When Fischer was introduced by JPC
Director Uri Dromi, the latter stated that Fischer was retiring, Fischer’s
instant retort was that he was not retiring, he was stepping down, which led to
instant speculation that he was moving on to something else, though he mumbled
under his breath that it wouldn’t be at the World Bank, where he was vice
president for development economics and then chief economist from 1988 to
1990.
Turning the subject away from himself and toward the economy,
Fischer noted the difficulties that the incoming government will have to face
when presenting the 2013 state budget.
This is a small economy, he said,
although every now and again Israel has delusions of grandeur. Israel’s GDP, he
noted, is only 1.5 percent of that of the United States.
The world
economy that has been growing slowly since 2009, he said, will return to a more
rapid growth in 2014, though forecasts still have some unclear
areas.
Israel’s annual growth rate till 2011 was 5%, after which it fell
to 3%, and the forecast for 2013 is 3.8%, though this still needs to be
clarified, said Fischer. The anticipated gas from the offshore Tamar field
should have a 1% positive impact on GDP, he said.
Notwithstanding media
reports to the contrary, Fischer said that there was more or less full
employment. The share of the population looking for work is rising rapidly, he
said, but admitted that he did not know if the main factor in this rise could be
attributed to the haredi and Arab sectors.
There has been a slight
decrease in unemployment figures in the last quarter of 2012, he said, but was
unable to determine whether this was a sign of real change or just
random.
Israel does not have a problem with its balance of payments, and
inflation, which is currently around 1.3%, is expected to rise to 2% in the
coming year, Fischer said.
The exchange rate has been appreciating as
other countries make their fiscal policies more expansionary.
Foreign
investors have found it more profitable to invest their money in Israeli banks
than in those in their home countries.
While real estate prices in the
center of the country are rising, the opposite is true in the periphery, where
according to Fischer, one can buy an apartment for less than it cost a year ago.
He was almost amused by this because Israel’s peripheries “are among the closest
of any country in the world,” and in many cases are as close as 20 kilometers
from the Center.
Fischer was proud that Israel has a strong banking
system and a tough supervision of the banking system.
Moving back to the
budget, he said that the deficit for 2012 was targeted at 2% in 2010, but it was
clear in 2012 that this wasn’t going to happen and that an adjustment would have
to be made.
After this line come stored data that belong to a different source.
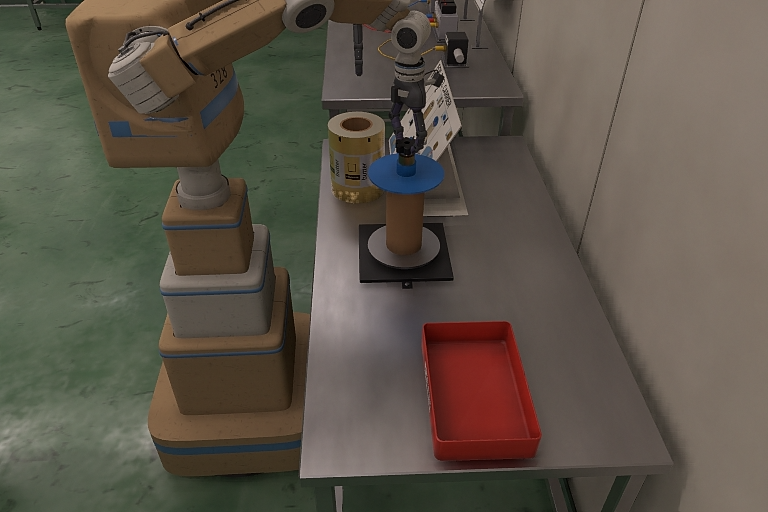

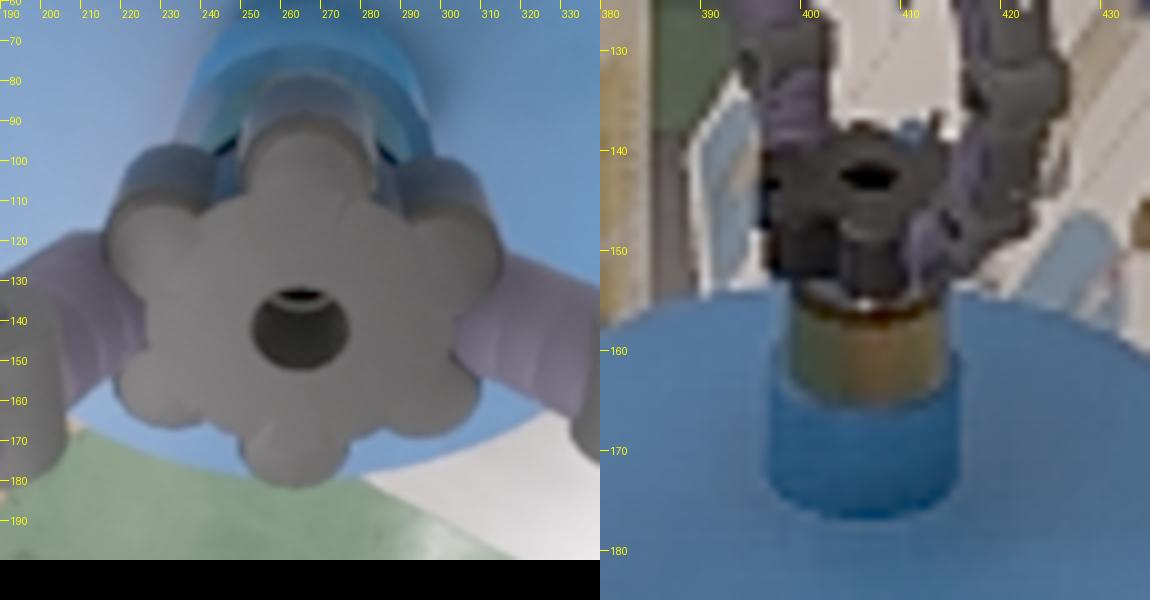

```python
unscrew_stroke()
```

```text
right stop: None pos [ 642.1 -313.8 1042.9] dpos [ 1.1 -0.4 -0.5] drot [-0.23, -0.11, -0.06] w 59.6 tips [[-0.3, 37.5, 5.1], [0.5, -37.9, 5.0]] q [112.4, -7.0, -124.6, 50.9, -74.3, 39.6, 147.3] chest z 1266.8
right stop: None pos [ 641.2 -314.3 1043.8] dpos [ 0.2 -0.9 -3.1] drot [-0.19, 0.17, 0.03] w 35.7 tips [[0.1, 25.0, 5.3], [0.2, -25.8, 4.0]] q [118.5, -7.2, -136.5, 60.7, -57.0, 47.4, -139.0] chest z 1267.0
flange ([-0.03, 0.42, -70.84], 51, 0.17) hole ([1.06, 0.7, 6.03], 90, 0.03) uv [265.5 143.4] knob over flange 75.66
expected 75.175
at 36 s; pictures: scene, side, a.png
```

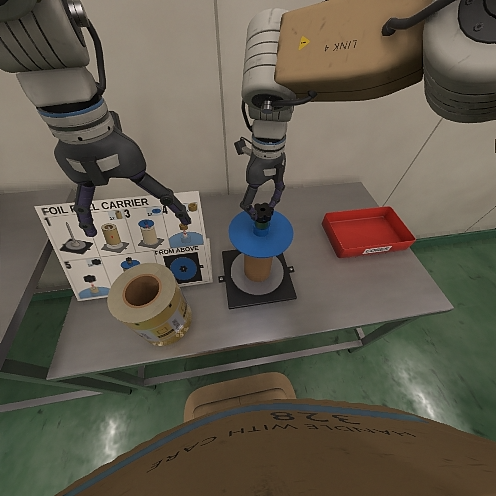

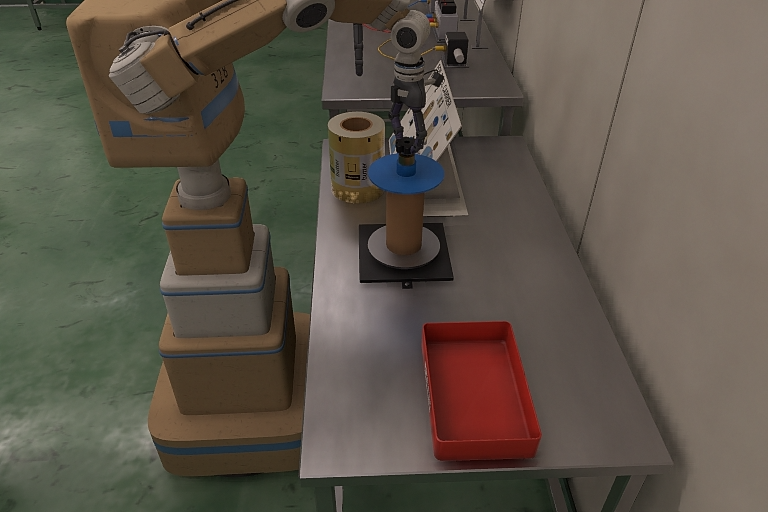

The target was then raised to 3% but ultimately became
4.2%.
Most of the divergence, Fischer explained, was due to tax revenues
being lower than expected.
Again correcting media reports, he said that
the government is not cutting back on expenditure, but on what people expected
it to spend.
In fact state expenditure will go up by 5% this year,
although the anticipated increase was 10%.
The shortfall in state
revenue, he added, will be around NIS 6 billion.
Although it was easy to
criticize the government, Fischer declared, in his view, given that it was an
election period, the government had taken a very courageous step toward reducing
its budget problem by raising value-added tax and passing legislation for
increased taxes.
These measures will make the current problem more
manageable, he said.
In reference to talks about cuts in the defense
budget, the heavyweight of the infrastructure budget, and cuts in child
allotments which will have a serious impact on large families, Fischer pointed
out that none of these policies, which are being worked on by both the Treasury
and the Prime Minister’s Office, is by any means finalized. The composition of
the new government will affect what is politically possible with regard to
budgetary problems, he said.
Fischer was hopeful that more haredim will
realize the need for secular education to prepare them for the workforce. There
are signs in this direction he said, citing a figure of 6,000 haredim enrolled
in colleges. Over the past decade, he said, the ultra-Orthodox sector had grown
from 4% of the population to 10% and the Arab sector from 16% to 20%, while the
non-haredi Jewish sector had declined from 80% to 70%.
Fischer was
heartened by the number of Arab-run businesses and partnerships with Jewish
entrepreneurs that were now flourishing in the Galilee.
Journalists were
curious as to when Fischer had made his decision to step down.
He was
quite candid about it. When he had initially wanted to step down and had been
persuaded to stay, he had told himself that he would do so until he knew that
the new Bank of Israel Law that took effect on June 1, 2010, was
working.
Once he was satisfied that it was working, he proceeded with his
decision to step down.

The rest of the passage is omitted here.